Милые мальчики - Реве Герард - Страница 49
- Предыдущая
- 49/65
- Следующая
Сразу позади нас, чуть правее, сидели появившиеся незадолго до начала службы вышеупомянутые Альберт С. и Фредди Л. Насколько мне помнится, я заметил их еще раньше, когда они возникли в левом боковом проходе и, переговариваясь приглушенными из вежливости голосами, продвигались к трем еще не занятым местам. Тогда-то, глянув через левое плечо, я их и увидел. Фредди шел первым, из чего я заключил — как выяснилось потом, преждевременно — что из них двоих он усядется в наибольшем удалении от нас и, кроме того, уже счел, что из трех пустых стульев они выберут два от нас самые дальние — следовательно, пропустив первый; но я ошибся. С неким беззастенчивым отчаянием я провожал их глазами через левое плечо по мере того, как они подходили слева, и затем, повернув голову направо, когда они проходили прямо за нами. Мой взгляд встретился со взглядом Фредди, возможно, всего лишь на секунду-другую, и я отметил, что он в какой-то степени заинтересовался мной, хотя я не осмеливался позволить себе утвердиться в этой мысли. Как я уже сказал, он ступил в проход первым, сразу же за ним последовал Альберт С., но, подойдя к первому из трех пустых стульев, он грациозно отклонился назад, пропуская приятеля вперед с тем, чтобы тот занял следующее место.

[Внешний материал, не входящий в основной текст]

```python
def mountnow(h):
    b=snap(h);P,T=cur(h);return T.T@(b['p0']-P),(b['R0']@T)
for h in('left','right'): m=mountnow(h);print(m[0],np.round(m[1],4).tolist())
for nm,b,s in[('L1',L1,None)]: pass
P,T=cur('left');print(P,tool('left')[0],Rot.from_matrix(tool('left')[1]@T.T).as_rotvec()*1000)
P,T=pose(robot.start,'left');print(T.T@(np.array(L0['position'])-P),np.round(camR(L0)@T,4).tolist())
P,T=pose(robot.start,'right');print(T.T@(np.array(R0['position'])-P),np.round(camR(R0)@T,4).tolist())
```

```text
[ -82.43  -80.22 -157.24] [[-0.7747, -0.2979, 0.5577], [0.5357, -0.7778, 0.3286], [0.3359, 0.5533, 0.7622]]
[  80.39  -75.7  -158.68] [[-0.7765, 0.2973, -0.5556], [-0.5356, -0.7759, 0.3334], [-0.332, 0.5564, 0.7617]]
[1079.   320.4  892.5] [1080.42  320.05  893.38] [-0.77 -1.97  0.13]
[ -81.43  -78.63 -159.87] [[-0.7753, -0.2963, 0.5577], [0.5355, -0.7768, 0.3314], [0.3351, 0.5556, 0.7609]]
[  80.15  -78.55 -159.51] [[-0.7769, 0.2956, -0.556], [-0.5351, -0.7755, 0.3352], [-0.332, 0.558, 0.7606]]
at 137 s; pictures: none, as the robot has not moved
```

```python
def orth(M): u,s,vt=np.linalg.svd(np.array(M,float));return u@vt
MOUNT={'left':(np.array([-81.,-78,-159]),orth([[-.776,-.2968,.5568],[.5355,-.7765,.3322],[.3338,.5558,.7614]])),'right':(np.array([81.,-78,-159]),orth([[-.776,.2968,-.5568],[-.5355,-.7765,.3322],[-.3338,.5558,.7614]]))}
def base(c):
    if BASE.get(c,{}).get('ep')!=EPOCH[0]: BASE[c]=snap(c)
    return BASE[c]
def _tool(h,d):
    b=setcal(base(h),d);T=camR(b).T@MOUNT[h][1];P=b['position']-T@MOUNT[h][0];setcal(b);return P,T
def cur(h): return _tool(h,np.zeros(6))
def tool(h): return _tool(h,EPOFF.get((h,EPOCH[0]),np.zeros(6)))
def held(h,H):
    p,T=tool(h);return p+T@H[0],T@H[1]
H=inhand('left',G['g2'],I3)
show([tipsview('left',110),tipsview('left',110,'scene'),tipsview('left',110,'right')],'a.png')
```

Тигр сидел справа от меня. Рядом с ним расположилась среднего возраста дама с громадными глазами актрисы, а непосредственно за дамой сидел теперь Фредди Л. Сиденье Тигра нигде, кроме воображаемых углов, не граничило с сиденьем Фредди — правый задний уголок сиденья Тигра и левый передний уголок сиденья Фредди соприкасались в некоей внепространственной точке. Между мной и Фредди был только Тигр и сидящий позади Тигра и, следовательно, слева от Фредди незнакомец.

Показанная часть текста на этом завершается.